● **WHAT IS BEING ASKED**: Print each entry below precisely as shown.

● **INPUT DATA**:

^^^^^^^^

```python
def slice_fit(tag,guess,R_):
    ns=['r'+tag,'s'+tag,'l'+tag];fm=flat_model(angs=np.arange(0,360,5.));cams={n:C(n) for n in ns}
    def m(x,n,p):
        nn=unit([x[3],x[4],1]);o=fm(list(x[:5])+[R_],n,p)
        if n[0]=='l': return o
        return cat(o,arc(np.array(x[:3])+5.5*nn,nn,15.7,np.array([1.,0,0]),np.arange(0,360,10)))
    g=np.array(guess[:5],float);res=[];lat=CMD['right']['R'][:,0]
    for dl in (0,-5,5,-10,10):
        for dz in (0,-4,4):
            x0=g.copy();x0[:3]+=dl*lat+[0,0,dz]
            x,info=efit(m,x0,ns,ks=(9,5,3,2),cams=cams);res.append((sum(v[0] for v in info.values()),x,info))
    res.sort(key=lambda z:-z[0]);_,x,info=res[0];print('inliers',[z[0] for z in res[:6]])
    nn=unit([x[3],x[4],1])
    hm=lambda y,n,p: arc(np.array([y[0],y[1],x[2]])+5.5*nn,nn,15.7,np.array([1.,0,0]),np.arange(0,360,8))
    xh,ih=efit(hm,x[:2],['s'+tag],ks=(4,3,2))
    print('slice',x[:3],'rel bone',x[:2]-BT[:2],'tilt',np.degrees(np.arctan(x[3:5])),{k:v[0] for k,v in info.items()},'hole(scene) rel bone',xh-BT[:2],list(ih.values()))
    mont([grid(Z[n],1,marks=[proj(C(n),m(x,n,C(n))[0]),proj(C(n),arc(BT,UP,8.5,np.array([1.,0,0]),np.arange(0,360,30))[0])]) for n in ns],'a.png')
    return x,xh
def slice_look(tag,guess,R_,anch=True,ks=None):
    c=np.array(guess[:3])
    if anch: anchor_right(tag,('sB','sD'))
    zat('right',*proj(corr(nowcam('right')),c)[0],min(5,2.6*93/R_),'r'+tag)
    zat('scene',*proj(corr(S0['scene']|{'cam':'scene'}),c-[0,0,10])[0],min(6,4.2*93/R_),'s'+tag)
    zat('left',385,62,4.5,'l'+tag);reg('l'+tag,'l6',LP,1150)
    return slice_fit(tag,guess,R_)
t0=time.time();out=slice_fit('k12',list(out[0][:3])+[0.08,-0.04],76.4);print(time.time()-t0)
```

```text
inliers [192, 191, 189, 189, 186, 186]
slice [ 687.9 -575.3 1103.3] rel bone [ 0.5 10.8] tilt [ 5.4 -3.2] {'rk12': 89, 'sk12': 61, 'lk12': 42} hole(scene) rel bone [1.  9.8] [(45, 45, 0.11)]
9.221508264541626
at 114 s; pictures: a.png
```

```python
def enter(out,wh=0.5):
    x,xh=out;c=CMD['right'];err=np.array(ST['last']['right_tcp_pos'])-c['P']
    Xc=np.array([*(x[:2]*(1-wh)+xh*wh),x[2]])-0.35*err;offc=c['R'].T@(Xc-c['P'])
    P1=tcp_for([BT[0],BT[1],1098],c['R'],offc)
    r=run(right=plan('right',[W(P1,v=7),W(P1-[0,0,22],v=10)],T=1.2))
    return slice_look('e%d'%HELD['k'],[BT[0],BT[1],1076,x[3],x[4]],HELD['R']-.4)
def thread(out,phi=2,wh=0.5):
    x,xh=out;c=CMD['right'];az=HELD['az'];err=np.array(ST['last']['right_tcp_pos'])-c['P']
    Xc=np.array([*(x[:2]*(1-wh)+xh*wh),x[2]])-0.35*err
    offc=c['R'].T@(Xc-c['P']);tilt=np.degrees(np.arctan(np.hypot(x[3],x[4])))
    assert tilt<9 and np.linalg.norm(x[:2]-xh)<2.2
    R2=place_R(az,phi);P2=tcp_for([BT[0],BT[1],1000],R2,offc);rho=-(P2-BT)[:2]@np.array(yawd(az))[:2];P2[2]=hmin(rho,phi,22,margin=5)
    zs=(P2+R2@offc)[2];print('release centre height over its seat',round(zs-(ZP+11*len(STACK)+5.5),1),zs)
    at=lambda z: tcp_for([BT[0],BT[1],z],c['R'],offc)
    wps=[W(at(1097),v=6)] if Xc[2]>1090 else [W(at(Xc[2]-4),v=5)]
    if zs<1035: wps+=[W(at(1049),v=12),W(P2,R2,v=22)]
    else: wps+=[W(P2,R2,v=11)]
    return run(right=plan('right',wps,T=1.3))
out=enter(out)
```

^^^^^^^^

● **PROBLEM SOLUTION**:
```python
def slice_fit(tag,guess,R_):
    ns=['r'+tag,'s'+tag,'l'+tag];fm=flat_model(angs=np.arange(0,360,5.));cams={n:C(n) for n in ns}
    def m(x,n,p):
        nn=unit([x[3],x[4],1]);o=fm(list(x[:5])+[R_],n,p)
        if n[0]=='l': return o
        return cat(o,arc(np.array(x[:3])+5.5*nn,nn,15.7,np.array([1.,0,0]),np.arange(0,360,10)))
    g=np.array(guess[:5],float);res=[];lat=CMD['right']['R'][:,0]
    for dl in (0,-5,5,-10,10):
        for dz in (0,-4,4):
            x0=g.copy();x0[:3]+=dl*lat+[0,0,dz]
            x,info=efit(m,x0,ns,ks=(9,5,3,2),cams=cams);res.append((sum(v[0] for v in info.values()),x,info))
    res.sort(key=lambda z:-z[0]);_,x,info=res[0];print('inliers',[z[0] for z in res[:6]])
    nn=unit([x[3],x[4],1])
    hm=lambda y,n,p: arc(np.array([y[0],y[1],x[2]])+5.5*nn,nn,15.7,np.array([1.,0,0]),np.arange(0,360,8))
    xh,ih=efit(hm,x[:2],['s'+tag],ks=(4,3,2))
    print('slice',x[:3],'rel bone',x[:2]-BT[:2],'tilt',np.degrees(np.arctan(x[3:5])),{k:v[0] for k,v in info.items()},'hole(scene) rel bone',xh-BT[:2],list(ih.values()))
    mont([grid(Z[n],1,marks=[proj(C(n),m(x,n,C(n))[0]),proj(C(n),arc(BT,UP,8.5,np.array([1.,0,0]),np.arange(0,360,30))[0])]) for n in ns],'a.png')
    return x,xh
def slice_look(tag,guess,R_,anch=True,ks=None):
    c=np.array(guess[:3])
    if anch: anchor_right(tag,('sB','sD'))
    zat('right',*proj(corr(nowcam('right')),c)[0],min(5,2.6*93/R_),'r'+tag)
    zat('scene',*proj(corr(S0['scene']|{'cam':'scene'}),c-[0,0,10])[0],min(6,4.2*93/R_),'s'+tag)
    zat('left',385,62,4.5,'l'+tag);reg('l'+tag,'l6',LP,1150)
    return slice_fit(tag,guess,R_)
t0=time.time();out=slice_fit('k12',list(out[0][:3])+[0.08,-0.04],76.4);print(time.time()-t0)
```

```text
inliers [192, 191, 189, 189, 186, 186]
slice [ 687.9 -575.3 1103.3] rel bone [ 0.5 10.8] tilt [ 5.4 -3.2] {'rk12': 89, 'sk12': 61, 'lk12': 42} hole(scene) rel bone [1.  9.8] [(45, 45, 0.11)]
9.221508264541626
at 114 s; pictures: a.png
```

```python
def enter(out,wh=0.5):
    x,xh=out;c=CMD['right'];err=np.array(ST['last']['right_tcp_pos'])-c['P']
    Xc=np.array([*(x[:2]*(1-wh)+xh*wh),x[2]])-0.35*err;offc=c['R'].T@(Xc-c['P'])
    P1=tcp_for([BT[0],BT[1],1098],c['R'],offc)
    r=run(right=plan('right',[W(P1,v=7),W(P1-[0,0,22],v=10)],T=1.2))
    return slice_look('e%d'%HELD['k'],[BT[0],BT[1],1076,x[3],x[4]],HELD['R']-.4)
def thread(out,phi=2,wh=0.5):
    x,xh=out;c=CMD['right'];az=HELD['az'];err=np.array(ST['last']['right_tcp_pos'])-c['P']
    Xc=np.array([*(x[:2]*(1-wh)+xh*wh),x[2]])-0.35*err
    offc=c['R'].T@(Xc-c['P']);tilt=np.degrees(np.arctan(np.hypot(x[3],x[4])))
    assert tilt<9 and np.linalg.norm(x[:2]-xh)<2.2
    R2=place_R(az,phi);P2=tcp_for([BT[0],BT[1],1000],R2,offc);rho=-(P2-BT)[:2]@np.array(yawd(az))[:2];P2[2]=hmin(rho,phi,22,margin=5)
    zs=(P2+R2@offc)[2];print('release centre height over its seat',round(zs-(ZP+11*len(STACK)+5.5),1),zs)
    at=lambda z: tcp_for([BT[0],BT[1],z],c['R'],offc)
    wps=[W(at(1097),v=6)] if Xc[2]>1090 else [W(at(Xc[2]-4),v=5)]
    if zs<1035: wps+=[W(at(1049),v=12),W(P2,R2,v=22)]
    else: wps+=[W(P2,R2,v=11)]
    return run(right=plan('right',wps,T=1.3))
out=enter(out)
```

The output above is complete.